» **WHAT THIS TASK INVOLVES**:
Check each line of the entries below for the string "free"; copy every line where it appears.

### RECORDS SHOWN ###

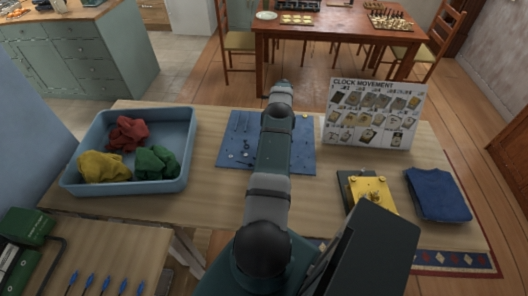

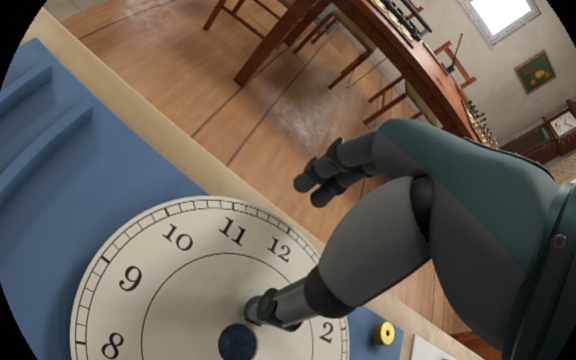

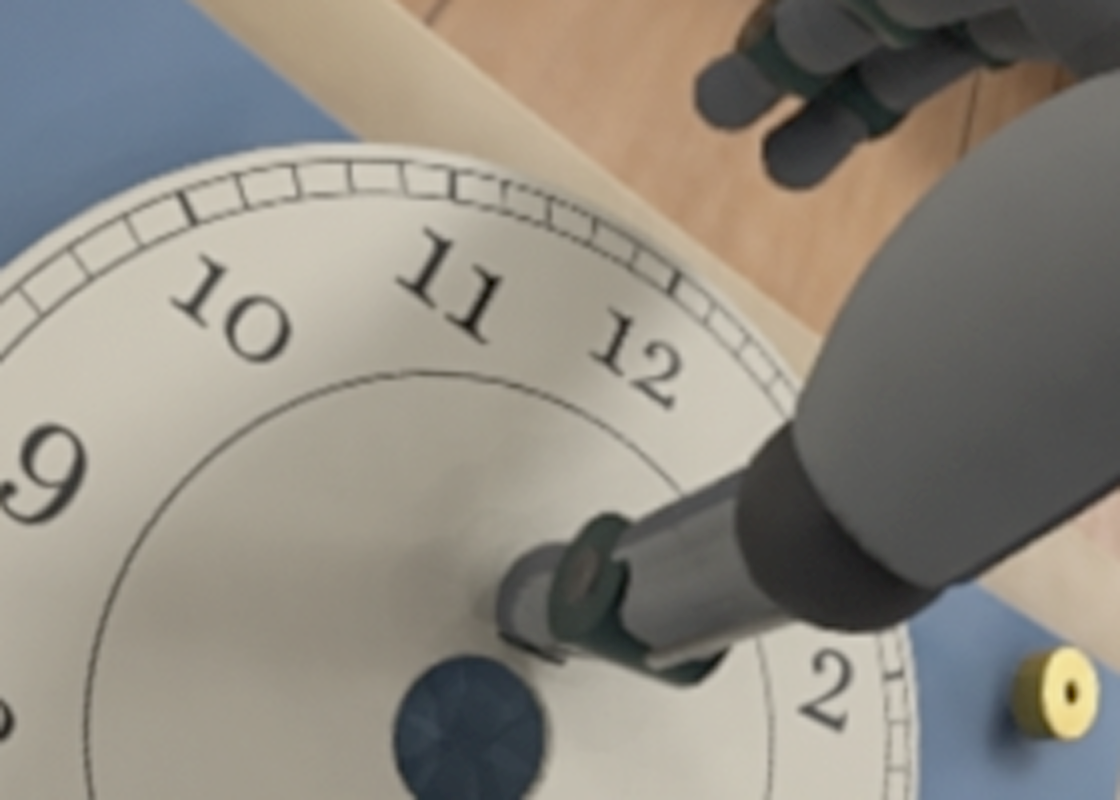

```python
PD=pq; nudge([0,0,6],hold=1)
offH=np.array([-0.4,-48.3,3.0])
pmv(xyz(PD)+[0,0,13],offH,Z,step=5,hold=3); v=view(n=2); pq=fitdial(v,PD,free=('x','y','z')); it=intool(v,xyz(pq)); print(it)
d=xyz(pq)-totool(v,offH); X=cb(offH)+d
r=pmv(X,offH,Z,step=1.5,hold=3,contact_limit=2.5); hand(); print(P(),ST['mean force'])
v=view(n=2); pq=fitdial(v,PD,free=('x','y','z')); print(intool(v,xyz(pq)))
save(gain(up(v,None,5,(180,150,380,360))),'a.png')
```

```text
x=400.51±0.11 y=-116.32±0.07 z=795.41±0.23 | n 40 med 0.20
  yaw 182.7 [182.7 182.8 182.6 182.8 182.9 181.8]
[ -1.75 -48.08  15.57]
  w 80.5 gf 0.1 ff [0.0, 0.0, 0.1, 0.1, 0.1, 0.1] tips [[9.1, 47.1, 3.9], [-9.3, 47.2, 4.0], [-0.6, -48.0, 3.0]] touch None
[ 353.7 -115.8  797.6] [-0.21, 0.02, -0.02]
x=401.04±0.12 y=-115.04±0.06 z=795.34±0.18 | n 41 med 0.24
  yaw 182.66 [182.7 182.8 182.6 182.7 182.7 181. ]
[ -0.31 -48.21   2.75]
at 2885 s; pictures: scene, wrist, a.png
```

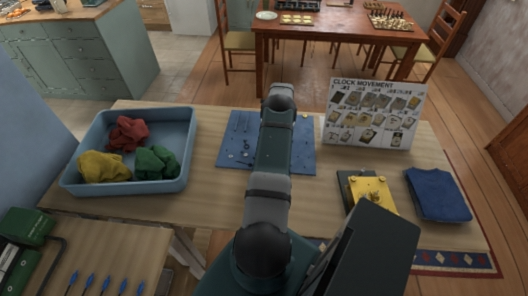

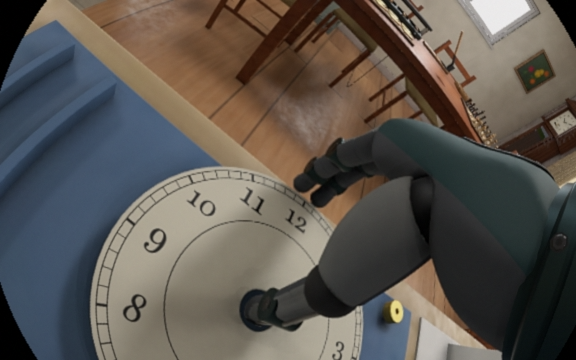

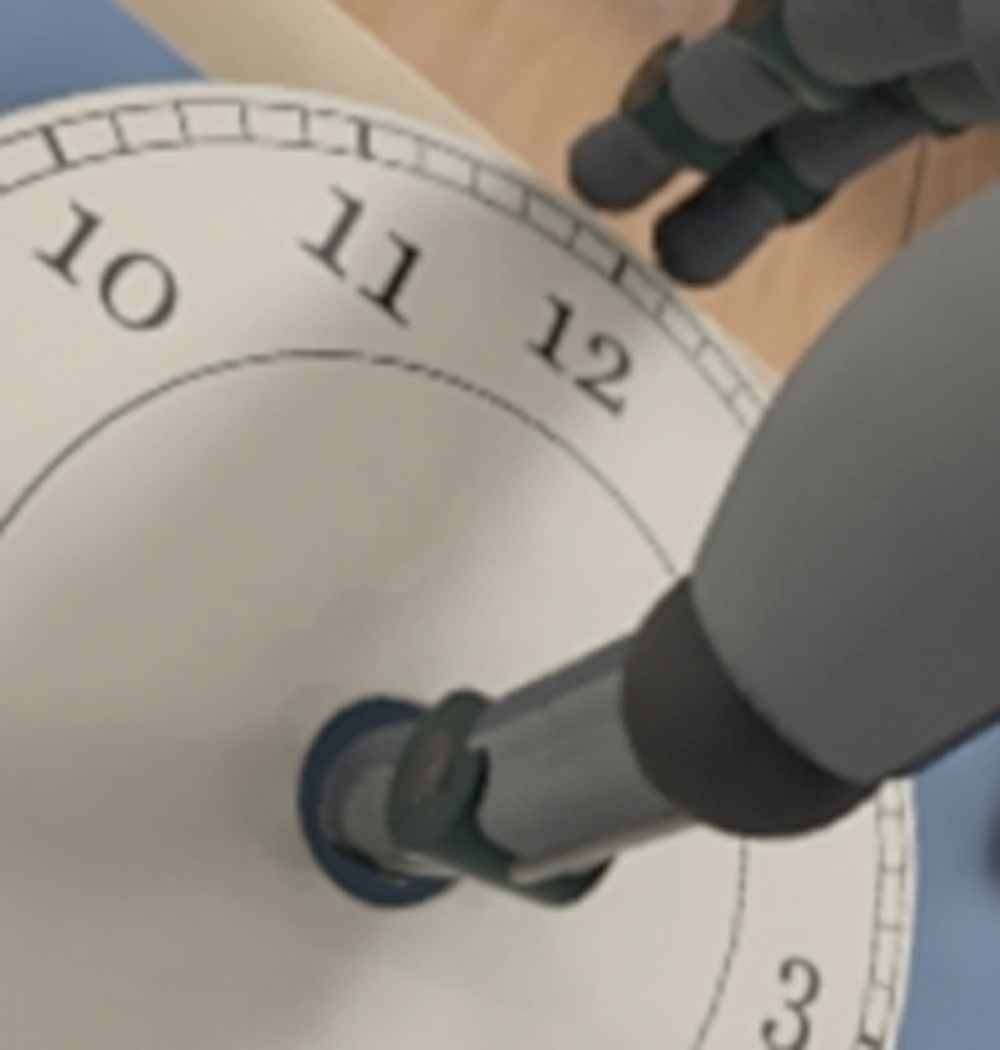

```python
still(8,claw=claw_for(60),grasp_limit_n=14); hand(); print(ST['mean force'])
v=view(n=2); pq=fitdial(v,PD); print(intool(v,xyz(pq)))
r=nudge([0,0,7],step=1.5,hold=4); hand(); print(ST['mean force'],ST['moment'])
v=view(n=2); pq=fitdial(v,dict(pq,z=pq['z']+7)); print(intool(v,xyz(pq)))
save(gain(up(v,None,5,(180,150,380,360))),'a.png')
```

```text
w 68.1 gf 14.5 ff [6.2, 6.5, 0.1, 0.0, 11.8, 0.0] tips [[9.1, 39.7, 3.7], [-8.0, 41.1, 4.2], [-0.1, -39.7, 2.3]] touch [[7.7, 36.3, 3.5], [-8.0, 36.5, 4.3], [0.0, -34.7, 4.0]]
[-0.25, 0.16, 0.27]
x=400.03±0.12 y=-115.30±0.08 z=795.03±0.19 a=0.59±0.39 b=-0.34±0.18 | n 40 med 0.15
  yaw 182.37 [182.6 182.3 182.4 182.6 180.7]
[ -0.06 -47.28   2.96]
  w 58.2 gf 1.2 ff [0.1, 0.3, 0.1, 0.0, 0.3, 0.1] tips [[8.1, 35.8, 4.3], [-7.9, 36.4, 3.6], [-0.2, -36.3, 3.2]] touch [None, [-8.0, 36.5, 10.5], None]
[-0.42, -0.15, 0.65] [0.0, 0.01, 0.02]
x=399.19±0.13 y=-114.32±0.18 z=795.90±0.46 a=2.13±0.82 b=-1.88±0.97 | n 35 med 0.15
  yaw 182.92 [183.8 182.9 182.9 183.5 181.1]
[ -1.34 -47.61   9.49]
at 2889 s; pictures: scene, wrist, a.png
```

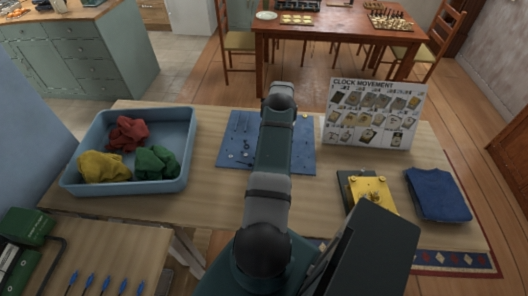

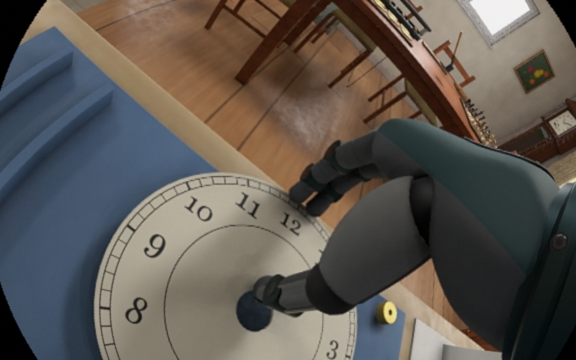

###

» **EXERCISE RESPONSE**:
pmv(xyz(PD)+[0,0,13],offH,Z,step=5,hold=3); v=view(n=2); pq=fitdial(v,PD,free=('x','y','z')); it=intool(v,xyz(pq)); print(it)
v=view(n=2); pq=fitdial(v,PD,free=('x','y','z')); print(intool(v,xyz(pq)))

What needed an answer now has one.